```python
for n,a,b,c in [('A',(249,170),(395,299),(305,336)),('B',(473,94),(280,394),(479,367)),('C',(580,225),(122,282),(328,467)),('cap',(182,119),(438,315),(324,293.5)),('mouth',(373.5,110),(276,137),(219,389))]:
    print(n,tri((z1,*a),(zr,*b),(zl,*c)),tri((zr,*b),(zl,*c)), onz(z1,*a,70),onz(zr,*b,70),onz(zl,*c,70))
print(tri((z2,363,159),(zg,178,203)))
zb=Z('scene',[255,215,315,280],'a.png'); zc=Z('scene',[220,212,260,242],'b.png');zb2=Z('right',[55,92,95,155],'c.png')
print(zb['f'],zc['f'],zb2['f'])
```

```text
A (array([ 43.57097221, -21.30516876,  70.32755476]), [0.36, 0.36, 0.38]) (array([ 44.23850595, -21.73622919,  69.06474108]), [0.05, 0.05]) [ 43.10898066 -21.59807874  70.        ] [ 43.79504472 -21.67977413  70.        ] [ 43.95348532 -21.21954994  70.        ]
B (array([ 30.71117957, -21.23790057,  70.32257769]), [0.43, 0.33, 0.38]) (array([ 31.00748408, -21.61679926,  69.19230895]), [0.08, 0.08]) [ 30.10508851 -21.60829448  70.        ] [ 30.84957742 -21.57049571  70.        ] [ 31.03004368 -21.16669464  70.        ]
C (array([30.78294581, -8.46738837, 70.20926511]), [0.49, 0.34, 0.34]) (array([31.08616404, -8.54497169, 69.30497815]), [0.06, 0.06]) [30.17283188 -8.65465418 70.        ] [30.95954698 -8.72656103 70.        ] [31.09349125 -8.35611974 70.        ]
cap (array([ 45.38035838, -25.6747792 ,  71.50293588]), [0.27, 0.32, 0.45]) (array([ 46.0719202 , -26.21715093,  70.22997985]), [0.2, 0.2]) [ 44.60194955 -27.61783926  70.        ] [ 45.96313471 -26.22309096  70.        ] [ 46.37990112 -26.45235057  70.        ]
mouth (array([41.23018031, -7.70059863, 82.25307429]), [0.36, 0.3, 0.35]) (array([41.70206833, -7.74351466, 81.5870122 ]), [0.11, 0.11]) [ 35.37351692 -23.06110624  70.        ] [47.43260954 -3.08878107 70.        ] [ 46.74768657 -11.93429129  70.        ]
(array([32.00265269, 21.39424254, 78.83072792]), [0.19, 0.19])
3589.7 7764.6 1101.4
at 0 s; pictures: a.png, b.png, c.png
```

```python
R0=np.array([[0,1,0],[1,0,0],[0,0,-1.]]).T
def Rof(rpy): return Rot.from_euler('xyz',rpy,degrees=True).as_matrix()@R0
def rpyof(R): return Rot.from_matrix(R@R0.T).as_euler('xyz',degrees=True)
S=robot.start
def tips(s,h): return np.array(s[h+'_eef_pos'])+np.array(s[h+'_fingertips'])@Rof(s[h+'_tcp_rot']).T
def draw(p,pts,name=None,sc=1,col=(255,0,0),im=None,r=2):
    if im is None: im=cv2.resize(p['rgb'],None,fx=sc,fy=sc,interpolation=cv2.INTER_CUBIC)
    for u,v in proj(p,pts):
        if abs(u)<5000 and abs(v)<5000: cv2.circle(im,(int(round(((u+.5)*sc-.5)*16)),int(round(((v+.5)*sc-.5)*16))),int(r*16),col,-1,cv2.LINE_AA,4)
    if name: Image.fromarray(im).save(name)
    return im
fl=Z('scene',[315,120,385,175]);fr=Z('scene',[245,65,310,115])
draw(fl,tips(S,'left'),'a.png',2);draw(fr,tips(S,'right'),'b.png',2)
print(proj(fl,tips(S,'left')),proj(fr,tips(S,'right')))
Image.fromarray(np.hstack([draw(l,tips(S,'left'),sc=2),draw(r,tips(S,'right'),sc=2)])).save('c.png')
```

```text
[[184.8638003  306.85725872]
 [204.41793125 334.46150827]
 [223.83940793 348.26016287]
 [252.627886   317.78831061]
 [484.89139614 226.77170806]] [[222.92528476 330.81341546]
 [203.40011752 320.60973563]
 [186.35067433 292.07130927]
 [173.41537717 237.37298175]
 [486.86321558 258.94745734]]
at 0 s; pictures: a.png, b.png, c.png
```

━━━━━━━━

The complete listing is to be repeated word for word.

```python
for n,a,b,c in [('A',(249,170),(395,299),(305,336)),('B',(473,94),(280,394),(479,367)),('C',(580,225),(122,282),(328,467)),('cap',(182,119),(438,315),(324,293.5)),('mouth',(373.5,110),(276,137),(219,389))]:
    print(n,tri((z1,*a),(zr,*b),(zl,*c)),tri((zr,*b),(zl,*c)), onz(z1,*a,70),onz(zr,*b,70),onz(zl,*c,70))
print(tri((z2,363,159),(zg,178,203)))
zb=Z('scene',[255,215,315,280],'a.png'); zc=Z('scene',[220,212,260,242],'b.png');zb2=Z('right',[55,92,95,155],'c.png')
print(zb['f'],zc['f'],zb2['f'])
```

```text
A (array([ 43.57097221, -21.30516876,  70.32755476]), [0.36, 0.36, 0.38]) (array([ 44.23850595, -21.73622919,  69.06474108]), [0.05, 0.05]) [ 43.10898066 -21.59807874  70.        ] [ 43.79504472 -21.67977413  70.        ] [ 43.95348532 -21.21954994  70.        ]
B (array([ 30.71117957, -21.23790057,  70.32257769]), [0.43, 0.33, 0.38]) (array([ 31.00748408, -21.61679926,  69.19230895]), [0.08, 0.08]) [ 30.10508851 -21.60829448  70.        ] [ 30.84957742 -21.57049571  70.        ] [ 31.03004368 -21.16669464  70.        ]
C (array([30.78294581, -8.46738837, 70.20926511]), [0.49, 0.34, 0.34]) (array([31.08616404, -8.54497169, 69.30497815]), [0.06, 0.06]) [30.17283188 -8.65465418 70.        ] [30.95954698 -8.72656103 70.        ] [31.09349125 -8.35611974 70.        ]
cap (array([ 45.38035838, -25.6747792 ,  71.50293588]), [0.27, 0.32, 0.45]) (array([ 46.0719202 , -26.21715093,  70.22997985]), [0.2, 0.2]) [ 44.60194955 -27.61783926  70.        ] [ 45.96313471 -26.22309096  70.        ] [ 46.37990112 -26.45235057  70.        ]
mouth (array([41.23018031, -7.70059863, 82.25307429]), [0.36, 0.3, 0.35]) (array([41.70206833, -7.74351466, 81.5870122 ]), [0.11, 0.11]) [ 35.37351692 -23.06110624  70.        ] [47.43260954 -3.08878107 70.        ] [ 46.74768657 -11.93429129  70.        ]
(array([32.00265269, 21.39424254, 78.83072792]), [0.19, 0.19])
3589.7 7764.6 1101.4
at 0 s; pictures: a.png, b.png, c.png
```

```python
R0=np.array([[0,1,0],[1,0,0],[0,0,-1.]]).T
def Rof(rpy): return Rot.from_euler('xyz',rpy,degrees=True).as_matrix()@R0
def rpyof(R): return Rot.from_matrix(R@R0.T).as_euler('xyz',degrees=True)
S=robot.start
def tips(s,h): return np.array(s[h+'_eef_pos'])+np.array(s[h+'_fingertips'])@Rof(s[h+'_tcp_rot']).T
def draw(p,pts,name=None,sc=1,col=(255,0,0),im=None,r=2):
    if im is None: im=cv2.resize(p['rgb'],None,fx=sc,fy=sc,interpolation=cv2.INTER_CUBIC)
    for u,v in proj(p,pts):
        if abs(u)<5000 and abs(v)<5000: cv2.circle(im,(int(round(((u+.5)*sc-.5)*16)),int(round(((v+.5)*sc-.5)*16))),int(r*16),col,-1,cv2.LINE_AA,4)
    if name: Image.fromarray(im).save(name)
    return im
fl=Z('scene',[315,120,385,175]);fr=Z('scene',[245,65,310,115])
draw(fl,tips(S,'left'),'a.png',2);draw(fr,tips(S,'right'),'b.png',2)
print(proj(fl,tips(S,'left')),proj(fr,tips(S,'right')))
Image.fromarray(np.hstack([draw(l,tips(S,'left'),sc=2),draw(r,tips(S,'right'),sc=2)])).save('c.png')
```

```text
[[184.8638003  306.85725872]
 [204.41793125 334.46150827]
 [223.83940793 348.26016287]
 [252.627886   317.78831061]
 [484.89139614 226.77170806]] [[222.92528476 330.81341546]
 [203.40011752 320.60973563]
 [186.35067433 292.07130927]
 [173.41537717 237.37298175]
 [486.86321558 258.94745734]]
at 0 s; pictures: a.png, b.png, c.png
```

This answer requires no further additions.